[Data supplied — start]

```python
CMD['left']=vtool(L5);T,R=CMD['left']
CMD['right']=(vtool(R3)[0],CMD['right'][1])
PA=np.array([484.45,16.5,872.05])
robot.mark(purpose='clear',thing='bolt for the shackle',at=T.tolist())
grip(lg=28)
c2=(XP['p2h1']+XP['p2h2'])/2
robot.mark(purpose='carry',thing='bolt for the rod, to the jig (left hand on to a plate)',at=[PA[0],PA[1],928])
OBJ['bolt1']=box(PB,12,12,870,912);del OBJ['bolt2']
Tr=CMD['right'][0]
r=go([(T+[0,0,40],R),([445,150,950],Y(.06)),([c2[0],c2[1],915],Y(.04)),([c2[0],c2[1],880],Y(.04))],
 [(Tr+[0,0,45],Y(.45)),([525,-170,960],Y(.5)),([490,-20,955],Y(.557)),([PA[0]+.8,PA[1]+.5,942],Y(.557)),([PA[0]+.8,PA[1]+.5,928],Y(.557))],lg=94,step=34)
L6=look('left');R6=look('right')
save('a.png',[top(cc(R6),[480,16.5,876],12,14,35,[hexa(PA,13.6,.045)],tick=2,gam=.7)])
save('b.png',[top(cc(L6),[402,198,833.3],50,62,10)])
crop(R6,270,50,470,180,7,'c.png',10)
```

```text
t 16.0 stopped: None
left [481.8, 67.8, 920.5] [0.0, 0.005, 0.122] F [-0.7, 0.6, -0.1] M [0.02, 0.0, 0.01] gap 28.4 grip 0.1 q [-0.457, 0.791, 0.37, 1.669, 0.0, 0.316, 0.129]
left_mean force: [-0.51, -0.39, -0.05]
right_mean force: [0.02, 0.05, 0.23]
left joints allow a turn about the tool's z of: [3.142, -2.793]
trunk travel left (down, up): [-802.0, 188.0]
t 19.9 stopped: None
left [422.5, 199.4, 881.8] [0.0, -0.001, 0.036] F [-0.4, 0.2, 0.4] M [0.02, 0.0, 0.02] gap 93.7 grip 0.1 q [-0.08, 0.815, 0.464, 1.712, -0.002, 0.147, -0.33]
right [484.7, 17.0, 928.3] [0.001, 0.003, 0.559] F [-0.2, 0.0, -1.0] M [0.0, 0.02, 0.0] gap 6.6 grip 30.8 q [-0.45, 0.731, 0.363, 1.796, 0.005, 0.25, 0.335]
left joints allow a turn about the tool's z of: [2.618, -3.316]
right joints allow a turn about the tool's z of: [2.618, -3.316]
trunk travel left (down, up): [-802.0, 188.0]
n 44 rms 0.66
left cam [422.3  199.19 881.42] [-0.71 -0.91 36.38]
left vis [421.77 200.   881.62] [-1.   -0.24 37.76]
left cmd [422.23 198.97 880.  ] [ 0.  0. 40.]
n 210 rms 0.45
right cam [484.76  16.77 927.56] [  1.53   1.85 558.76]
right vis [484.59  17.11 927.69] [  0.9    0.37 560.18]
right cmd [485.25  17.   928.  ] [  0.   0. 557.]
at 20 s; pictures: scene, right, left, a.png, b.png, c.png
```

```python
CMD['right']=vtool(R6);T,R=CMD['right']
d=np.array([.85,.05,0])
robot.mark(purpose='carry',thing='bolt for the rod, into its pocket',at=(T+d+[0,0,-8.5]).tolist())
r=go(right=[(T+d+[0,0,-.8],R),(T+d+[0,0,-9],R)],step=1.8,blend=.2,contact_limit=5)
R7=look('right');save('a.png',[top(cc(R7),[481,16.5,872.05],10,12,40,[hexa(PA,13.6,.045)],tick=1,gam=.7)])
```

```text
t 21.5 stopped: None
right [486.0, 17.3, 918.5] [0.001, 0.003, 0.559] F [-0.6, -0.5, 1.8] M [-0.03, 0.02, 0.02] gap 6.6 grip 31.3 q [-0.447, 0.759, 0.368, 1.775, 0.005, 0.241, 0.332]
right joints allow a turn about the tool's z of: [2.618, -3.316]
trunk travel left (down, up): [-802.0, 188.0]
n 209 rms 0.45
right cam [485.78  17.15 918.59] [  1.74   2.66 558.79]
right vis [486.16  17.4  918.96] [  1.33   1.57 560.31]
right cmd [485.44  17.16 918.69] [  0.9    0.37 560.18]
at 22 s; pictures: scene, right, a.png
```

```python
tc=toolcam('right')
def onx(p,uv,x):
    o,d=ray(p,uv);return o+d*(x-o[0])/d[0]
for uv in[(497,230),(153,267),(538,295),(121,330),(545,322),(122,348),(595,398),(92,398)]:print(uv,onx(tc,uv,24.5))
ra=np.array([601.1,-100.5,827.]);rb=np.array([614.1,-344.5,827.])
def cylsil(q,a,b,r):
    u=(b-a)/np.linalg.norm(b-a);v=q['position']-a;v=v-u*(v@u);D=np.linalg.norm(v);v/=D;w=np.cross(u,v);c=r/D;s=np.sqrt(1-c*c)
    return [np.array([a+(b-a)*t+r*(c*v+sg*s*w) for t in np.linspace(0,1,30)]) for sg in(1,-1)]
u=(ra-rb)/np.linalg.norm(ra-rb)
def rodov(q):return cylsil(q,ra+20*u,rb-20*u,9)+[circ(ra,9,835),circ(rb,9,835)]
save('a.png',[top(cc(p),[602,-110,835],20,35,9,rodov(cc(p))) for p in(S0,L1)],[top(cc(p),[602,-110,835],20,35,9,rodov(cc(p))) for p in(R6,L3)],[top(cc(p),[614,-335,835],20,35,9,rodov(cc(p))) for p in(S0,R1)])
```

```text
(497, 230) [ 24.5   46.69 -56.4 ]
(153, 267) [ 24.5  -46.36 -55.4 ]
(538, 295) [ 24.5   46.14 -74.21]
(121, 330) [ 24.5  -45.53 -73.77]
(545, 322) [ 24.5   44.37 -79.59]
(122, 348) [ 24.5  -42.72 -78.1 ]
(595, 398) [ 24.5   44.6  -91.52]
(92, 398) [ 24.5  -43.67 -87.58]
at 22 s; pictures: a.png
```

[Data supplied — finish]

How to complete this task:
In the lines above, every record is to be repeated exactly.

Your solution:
```python
CMD['left']=vtool(L5);T,R=CMD['left']
CMD['right']=(vtool(R3)[0],CMD['right'][1])
PA=np.array([484.45,16.5,872.05])
robot.mark(purpose='clear',thing='bolt for the shackle',at=T.tolist())
grip(lg=28)
c2=(XP['p2h1']+XP['p2h2'])/2
robot.mark(purpose='carry',thing='bolt for the rod, to the jig (left hand on to a plate)',at=[PA[0],PA[1],928])
OBJ['bolt1']=box(PB,12,12,870,912);del OBJ['bolt2']
Tr=CMD['right'][0]
r=go([(T+[0,0,40],R),([445,150,950],Y(.06)),([c2[0],c2[1],915],Y(.04)),([c2[0],c2[1],880],Y(.04))],
 [(Tr+[0,0,45],Y(.45)),([525,-170,960],Y(.5)),([490,-20,955],Y(.557)),([PA[0]+.8,PA[1]+.5,942],Y(.557)),([PA[0]+.8,PA[1]+.5,928],Y(.557))],lg=94,step=34)
L6=look('left');R6=look('right')
save('a.png',[top(cc(R6),[480,16.5,876],12,14,35,[hexa(PA,13.6,.045)],tick=2,gam=.7)])
save('b.png',[top(cc(L6),[402,198,833.3],50,62,10)])
crop(R6,270,50,470,180,7,'c.png',10)
```

```text
t 16.0 stopped: None
left [481.8, 67.8, 920.5] [0.0, 0.005, 0.122] F [-0.7, 0.6, -0.1] M [0.02, 0.0, 0.01] gap 28.4 grip 0.1 q [-0.457, 0.791, 0.37, 1.669, 0.0, 0.316, 0.129]
left_mean force: [-0.51, -0.39, -0.05]
right_mean force: [0.02, 0.05, 0.23]
left joints allow a turn about the tool's z of: [3.142, -2.793]
trunk travel left (down, up): [-802.0, 188.0]
t 19.9 stopped: None
left [422.5, 199.4, 881.8] [0.0, -0.001, 0.036] F [-0.4, 0.2, 0.4] M [0.02, 0.0, 0.02] gap 93.7 grip 0.1 q [-0.08, 0.815, 0.464, 1.712, -0.002, 0.147, -0.33]
right [484.7, 17.0, 928.3] [0.001, 0.003, 0.559] F [-0.2, 0.0, -1.0] M [0.0, 0.02, 0.0] gap 6.6 grip 30.8 q [-0.45, 0.731, 0.363, 1.796, 0.005, 0.25, 0.335]
left joints allow a turn about the tool's z of: [2.618, -3.316]
right joints allow a turn about the tool's z of: [2.618, -3.316]
trunk travel left (down, up): [-802.0, 188.0]
n 44 rms 0.66
left cam [422.3  199.19 881.42] [-0.71 -0.91 36.38]
left vis [421.77 200.   881.62] [-1.   -0.24 37.76]
left cmd [422.23 198.97 880.  ] [ 0.  0. 40.]
n 210 rms 0.45
right cam [484.76  16.77 927.56] [  1.53   1.85 558.76]
right vis [484.59  17.11 927.69] [  0.9    0.37 560.18]
right cmd [485.25  17.   928.  ] [  0.   0. 557.]
at 20 s; pictures: scene, right, left, a.png, b.png, c.png
```

```python
CMD['right']=vtool(R6);T,R=CMD['right']
d=np.array([.85,.05,0])
robot.mark(purpose='carry',thing='bolt for the rod, into its pocket',at=(T+d+[0,0,-8.5]).tolist())
r=go(right=[(T+d+[0,0,-.8],R),(T+d+[0,0,-9],R)],step=1.8,blend=.2,contact_limit=5)
R7=look('right');save('a.png',[top(cc(R7),[481,16.5,872.05],10,12,40,[hexa(PA,13.6,.045)],tick=1,gam=.7)])
```

```text
t 21.5 stopped: None
right [486.0, 17.3, 918.5] [0.001, 0.003, 0.559] F [-0.6, -0.5, 1.8] M [-0.03, 0.02, 0.02] gap 6.6 grip 31.3 q [-0.447, 0.759, 0.368, 1.775, 0.005, 0.241, 0.332]
right joints allow a turn about the tool's z of: [2.618, -3.316]
trunk travel left (down, up): [-802.0, 188.0]
n 209 rms 0.45
right cam [485.78  17.15 918.59] [  1.74   2.66 558.79]
right vis [486.16  17.4  918.96] [  1.33   1.57 560.31]
right cmd [485.44  17.16 918.69] [  0.9    0.37 560.18]
at 22 s; pictures: scene, right, a.png
```

```python
tc=toolcam('right')
def onx(p,uv,x):
    o,d=ray(p,uv);return o+d*(x-o[0])/d[0]
for uv in[(497,230),(153,267),(538,295),(121,330),(545,322),(122,348),(595,398),(92,398)]:print(uv,onx(tc,uv,24.5))
ra=np.array([601.1,-100.5,827.]);rb=np.array([614.1,-344.5,827.])
def cylsil(q,a,b,r):
    u=(b-a)/np.linalg.norm(b-a);v=q['position']-a;v=v-u*(v@u);D=np.linalg.norm(v);v/=D;w=np.cross(u,v);c=r/D;s=np.sqrt(1-c*c)
    return [np.array([a+(b-a)*t+r*(c*v+sg*s*w) for t in np.linspace(0,1,30)]) for sg in(1,-1)]
u=(ra-rb)/np.linalg.norm(ra-rb)
def rodov(q):return cylsil(q,ra+20*u,rb-20*u,9)+[circ(ra,9,835),circ(rb,9,835)]
save('a.png',[top(cc(p),[602,-110,835],20,35,9,rodov(cc(p))) for p in(S0,L1)],[top(cc(p),[602,-110,835],20,35,9,rodov(cc(p))) for p in(R6,L3)],[top(cc(p),[614,-335,835],20,35,9,rodov(cc(p))) for p in(S0,R1)])
```

```text
(497, 230) [ 24.5   46.69 -56.4 ]
(153, 267) [ 24.5  -46.36 -55.4 ]
(538, 295) [ 24.5   46.14 -74.21]
(121, 330) [ 24.5  -45.53 -73.77]
(545, 322) [ 24.5   44.37 -79.59]
(122, 348) [ 24.5  -42.72 -78.1 ]
(595, 398) [ 24.5   44.6  -91.52]
(92, 398) [ 24.5  -43.67 -87.58]
at 22 s; pictures: a.png
```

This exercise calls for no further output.